Maybe there is more to come. After all, this blog post was about progression, not endgame. But endgame should have been priority #1 after the last two iterations.

2 Likes

End game is the island, collecting everything and doing whatever there is to do. Maybe the island gets new things after some time we don’t know. You will know something on the 15 or 19th.

1 Like

That’s not endgame, that’s just game. It may come at the end, but it’s still just the final unlock in an improved progression system.

It’s just 3 races, content that can be completed in a grand total of 15 minutes. It’s not that I don’t appreciate the content, but it doesn’t constitute endgame.

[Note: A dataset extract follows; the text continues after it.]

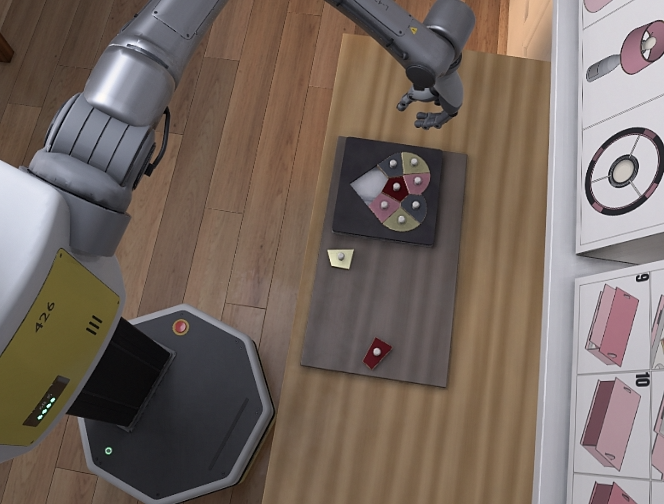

Endgame isn’t a perpetual supply of new content. Endgame takes the content that’s available and mixes it up in a way that makes replaying it more interesting and engaging. EventLab has a ton of potential, but is severely hampered by the fact that the curation process is horrible. and making stuff yourself is hours of work for minutes of fun. “Race Customizer” suffers from a similar issue, just less extreme, the setup time is in poor balance with the actual race time. It also doesn’t have as much potential.

This is why I continually bang the drum about custom championships. The setup time is only marginally longer than for a single race, while providing exponentially more race time. On top of that, the championship format is much more interesting, engaging, and variable, even when inputting from a static content pool. You don’t need to win every race to win the championship, and the permutations are staggering, creating a near infinite source of endgame. You add in the ability to add EventLab creations to custom championships, and the endgame potential is multiplied again.

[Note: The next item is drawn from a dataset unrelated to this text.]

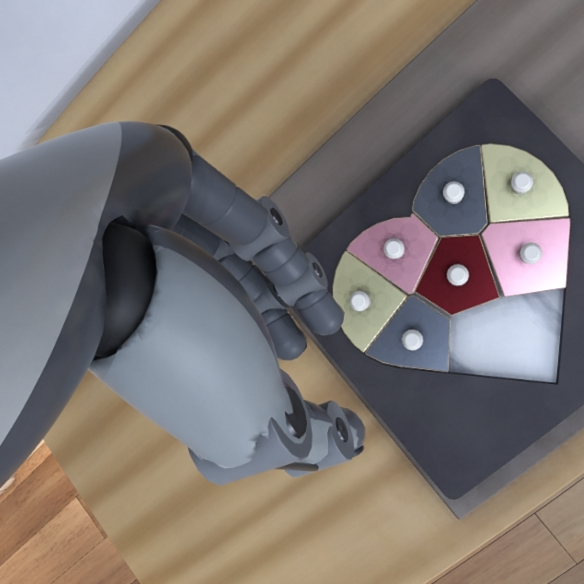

Proper endgame fleshes out the game in dramatic fashion, and an open world racing sandbox like Forza Horizon is just begging for these endgame solutions. It would add so much power to the player and the community to keep enjoying the game and building fun, interacting with each other, and building fandom, long after the campaign has run it’s course.

Not everyone would want to engage with it, and that’s ok, but the added depth and longevity would quell that dissatisfaction that many feel towards the franchise, even for many who don’t realize this is the solution.

7 Likes

So Horizon Play is the new Meta Showoff that used to be Open? Will there be some kind of CoOp Championships like Tour?

4 Likes

Yeah, I’m super confused about the live service aspects of the game. Weekly Forzathon activities are gone, there’s no ranked mode for racing, we just level up infinitely and unlock rewards every so often? I must be missing something.

In the wristband races it says once completed once you can enter again in any car.So if you come 2nd,or 3rd or whatever you can manage,can you use one of your tuned garage cars to get a better result?